- Una sola proiezione, attesissima, è stata concessa dal festival all'australiano George Miller che torna a Cannes fuori concorso per rinverdire lo straordinario successo di "Mad Max: Fury Road", capace nel 2015 di spiccare da qui il volo verso ben sei Oscar.

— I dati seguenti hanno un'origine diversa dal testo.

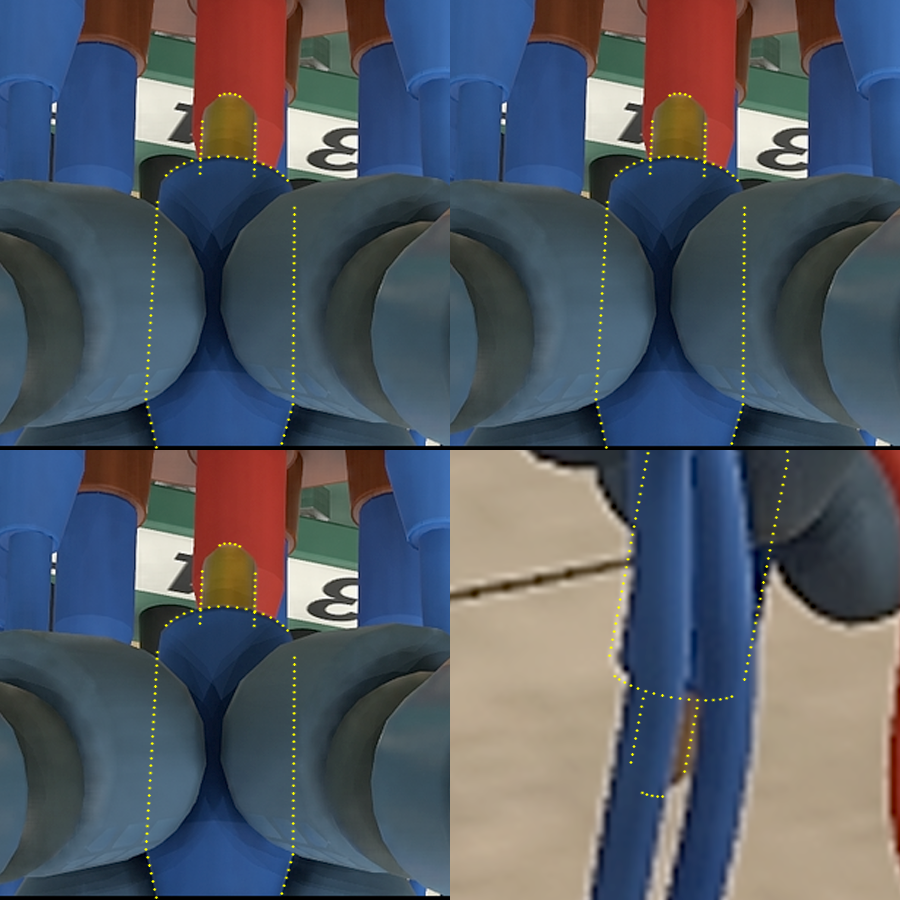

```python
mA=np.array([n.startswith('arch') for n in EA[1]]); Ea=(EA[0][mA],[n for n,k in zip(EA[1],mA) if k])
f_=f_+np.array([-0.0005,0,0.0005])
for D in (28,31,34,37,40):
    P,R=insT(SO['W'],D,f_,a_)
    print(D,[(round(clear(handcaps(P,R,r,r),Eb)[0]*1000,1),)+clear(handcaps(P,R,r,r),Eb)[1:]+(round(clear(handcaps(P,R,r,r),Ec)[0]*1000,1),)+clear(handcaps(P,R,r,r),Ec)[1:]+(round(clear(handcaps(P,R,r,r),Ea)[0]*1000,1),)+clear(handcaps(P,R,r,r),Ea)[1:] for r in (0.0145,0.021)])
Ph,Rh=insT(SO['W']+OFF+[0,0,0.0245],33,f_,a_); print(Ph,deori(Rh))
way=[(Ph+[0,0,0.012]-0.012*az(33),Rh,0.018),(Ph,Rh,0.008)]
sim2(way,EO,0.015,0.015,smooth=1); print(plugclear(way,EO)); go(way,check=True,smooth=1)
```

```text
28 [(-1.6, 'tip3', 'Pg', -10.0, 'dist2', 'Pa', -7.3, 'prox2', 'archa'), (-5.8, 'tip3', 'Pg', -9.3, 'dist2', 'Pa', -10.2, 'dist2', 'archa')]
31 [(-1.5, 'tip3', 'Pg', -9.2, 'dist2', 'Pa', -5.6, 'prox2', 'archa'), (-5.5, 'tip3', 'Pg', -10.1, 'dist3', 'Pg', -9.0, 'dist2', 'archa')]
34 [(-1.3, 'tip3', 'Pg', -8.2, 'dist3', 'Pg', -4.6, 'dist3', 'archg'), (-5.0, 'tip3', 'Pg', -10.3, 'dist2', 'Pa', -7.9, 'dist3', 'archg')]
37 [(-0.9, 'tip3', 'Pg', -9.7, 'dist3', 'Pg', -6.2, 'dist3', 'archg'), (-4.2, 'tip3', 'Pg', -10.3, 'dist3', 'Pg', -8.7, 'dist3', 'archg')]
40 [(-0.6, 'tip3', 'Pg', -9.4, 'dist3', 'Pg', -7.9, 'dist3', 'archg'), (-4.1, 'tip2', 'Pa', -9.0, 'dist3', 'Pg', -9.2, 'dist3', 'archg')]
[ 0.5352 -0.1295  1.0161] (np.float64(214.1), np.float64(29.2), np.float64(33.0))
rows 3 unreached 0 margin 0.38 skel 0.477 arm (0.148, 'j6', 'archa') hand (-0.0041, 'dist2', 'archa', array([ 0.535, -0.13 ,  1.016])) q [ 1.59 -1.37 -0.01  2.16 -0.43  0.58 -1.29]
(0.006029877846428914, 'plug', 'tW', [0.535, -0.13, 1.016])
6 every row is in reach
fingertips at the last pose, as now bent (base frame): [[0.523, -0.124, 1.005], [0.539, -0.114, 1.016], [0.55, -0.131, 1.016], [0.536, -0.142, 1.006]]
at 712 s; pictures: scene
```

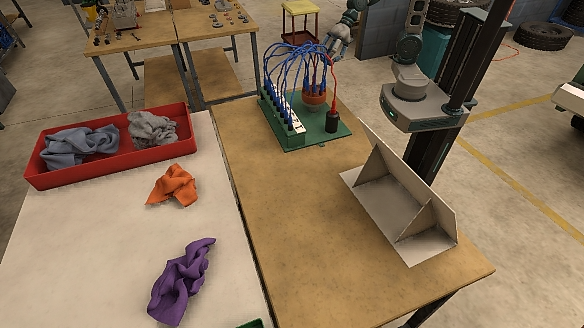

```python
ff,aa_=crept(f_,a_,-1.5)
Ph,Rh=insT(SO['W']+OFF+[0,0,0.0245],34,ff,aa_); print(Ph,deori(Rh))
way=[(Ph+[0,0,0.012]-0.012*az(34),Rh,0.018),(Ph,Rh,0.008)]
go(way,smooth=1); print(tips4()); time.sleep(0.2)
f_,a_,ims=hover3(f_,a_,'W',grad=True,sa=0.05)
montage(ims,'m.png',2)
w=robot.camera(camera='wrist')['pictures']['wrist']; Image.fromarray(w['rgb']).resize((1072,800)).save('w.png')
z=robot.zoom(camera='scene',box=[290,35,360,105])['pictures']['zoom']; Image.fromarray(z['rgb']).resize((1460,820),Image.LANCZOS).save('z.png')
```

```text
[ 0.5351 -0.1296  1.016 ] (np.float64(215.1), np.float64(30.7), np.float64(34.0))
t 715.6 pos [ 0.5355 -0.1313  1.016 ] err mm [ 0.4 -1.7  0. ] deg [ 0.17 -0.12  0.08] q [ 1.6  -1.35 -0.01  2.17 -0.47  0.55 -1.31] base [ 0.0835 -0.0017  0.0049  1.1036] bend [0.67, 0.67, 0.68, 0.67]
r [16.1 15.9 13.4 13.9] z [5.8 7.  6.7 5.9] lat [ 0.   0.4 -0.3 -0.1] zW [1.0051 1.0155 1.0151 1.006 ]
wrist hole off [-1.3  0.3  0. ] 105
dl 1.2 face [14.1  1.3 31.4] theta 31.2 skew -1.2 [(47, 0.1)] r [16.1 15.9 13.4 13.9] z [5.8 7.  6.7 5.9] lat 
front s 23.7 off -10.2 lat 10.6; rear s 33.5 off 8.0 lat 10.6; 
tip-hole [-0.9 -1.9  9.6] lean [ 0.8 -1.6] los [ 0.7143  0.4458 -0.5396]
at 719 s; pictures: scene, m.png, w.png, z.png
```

Il problema è che la sua nuova fatica, THREE THOUSAND YEARS OF LONGING ha le stesse ambizioni ma un impianto molto più pensoso e complesso.
Naturalmente siamo
di fronte a un grande spettacolo, zeppo di strabilianti effetti
speciali e impreziosito da due interpreti carismatici come Tilda
Swinton e Idris Elba. Ma i problemi cominciano dallo spunto
iniziale, la raffinata novella di A.S.Byatt "The Djinn in the
Nightingale's Eye" che il settantacinquenne (la stessa età del
festival) ha voluto sceneggiare con sua figlia, Augusta Gore,
all'esordio come autrice. La storia è semplice e volutamente
archetipica: una studiosa di narratologia sbarca a Istanbul per
un congresso in cui deve parlare dei miti rispetto alla verità
storica. Vagando per il bazar compra un ricordino, una
bottiglietta che -come da titolo - ha il colore dell'occhio
dell'usignolo. Grande la sua sorpresa quando, rientrata in
albergo, toglie il tappo e si trova di fronte un muscoloso genio
della lampada, il Djinn. Come da copione il bravo genio vorrebbe
soddisfare tre desideri della sua padrona, ma la bella Alithea è
troppo smaliziata in materia di leggende per abboccare. Per
impietosirla il genio le narra le sue disavventure che da
tremila anni lo obbligano a vagare nel mondo rinchiuso in
bottiglia. Comincia così un sistema narrativo di scatole cinesi
che avvicinano i due protagonisti e sprofondano il lettore
(spettatore) in un clima da "Mille e una notte". Alla fine
Alithea si impietosisce e accetta di veder soddisfatto un
desiderio. Ma sa bene che con i miti non si scherza, specie se
attraversano le epoche e le civiltà. Di fronte a questa materia
George Miller dispiega tutte le sue doti di affabulatore per
immagini. "Non c'è dubbio che avevo voglia di ritrovare la
fascinazione del bambino di fronte al meraviglioso- racconta
oggi -ma allo stesso tempo mi trovavo a fare i conti con il
nostro stesso mestiere. In fondo chi fa cinema è sempre un genio
della lampada imprigionato nei suoi fantasmi e in quelli degli
spettatori". "Quando è venuto da me - racconta invece un'algida
e sorridente Tilda Swinton in camicia over azzurro cielo e
riconoscibile per una cresta bionda da gallo cedrone - George mi
parlava di un film piccolo piccolo,una riflessione sul mestiere
e sul tempo. Mi ha ingannata perché con Idris ci siamo trovati
al centro di un fantastico viaggio nel tempo, ma ho cercato di
cogliere la sua idea iniziale: una fiaba che continuiamo a
raccontarci per ritrovare l'incanto dell'infanzia."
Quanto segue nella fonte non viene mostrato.